New Jersey Ag News
Horse farms use equine therapy to aid patients
By RICHARD SKELLY
MONROE TOWNSHIP, Middlesex County (Dec. 15, 2014) — Like petting a dog or cat, brushing a horse can lower blood pressure, calm the breathing and bring a smile to the face of the person petting the horse, if not the horse as well.
Two small farms in central New Jersey utilize the therapeutic power of horses to help special needs children and adults and people recovering from drug addiction.
Sharon Farmer has been running Superior Horse Farm on Old Forge Road in Monroe Township since 1980.
It was previously known as Horse Land until 1991.
Farmer is assisted at Superior Horse Farm, founded by her late husband, by her daughter, Megan and son, Shamus, as well as a few stable workers.
Farmer employs Elaina Galindo, a certified horse therapist, a few days each week to work with autistic children at her farm, and previous to Galindo coming aboard, she opened her farm to special needs children and adults and senior citizens groups.
Galindo began working at the farm when she was 14 and recently received her certification as a horse therapist.
“I have always done recreational therapy for special needs people,” Farmer said. “If somebody comes in and explains the situation, I will work with that parent and their children.”
Galindo, of East Brunswick, is a PATH International certified instructor, and talked about progress she’s made with at least two autistic kids she’s been working with for the last year or so.
“The kids are starting to talk more and pay more attention and be more focused,” Galindo said. “And we work with them in the rings, but my other student is able to go out on the trails into the woods for riding.”

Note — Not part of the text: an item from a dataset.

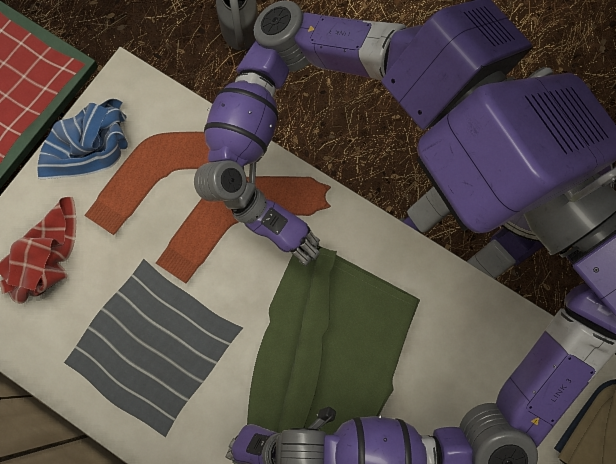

In general, Farmer stressed, whether they have special needs or not, “it’s beneficial for people to feel and experience being next to a horse or riding a horse.”
Farmer works with five horses on site at Superior Horse Farm and is working another three horses into the process of becoming therapy horses.
Lynn Regan in nearby Farmingdale in Monmouth County works with recovering heroin addicts at her Regan’s Hollow Farm.
In recent years, Regan and her crew have been receiving calls from all over the country from people battling a growing supply of cheap heroin.
Regan runs the CFC Loud ‘n’ Clear Program with her son, Daniel, 24, a former addict in recovery and her husband Marc, who works full-time as a medical equipment salesman.
CFC stands for “Coming Full Circle,” she points out.
She co-founded the CFC Loud ‘n’ Clear Foundation with Daniel after he came out of rehab and both realized the therapeutic value of caring for horses to help former addicts “get out of their own head” for a time, Lynn said. It received non-profit status in 2013.
“We fill in the gaps in recovery so when someone goes to a 30-day program and comes out and then don’t know what to do with themselves, we fill in the gaps,” Lynn said. “We know the relapse rate is 60 to 80 percent, so we fill in the gaps with equine-assisted psychotherapy.”
Recovering addicts do not stay on site at Regan’s Hollow Farm, but they are required to check in, three, four and five times each week to handle horse-related chores and attend meetings.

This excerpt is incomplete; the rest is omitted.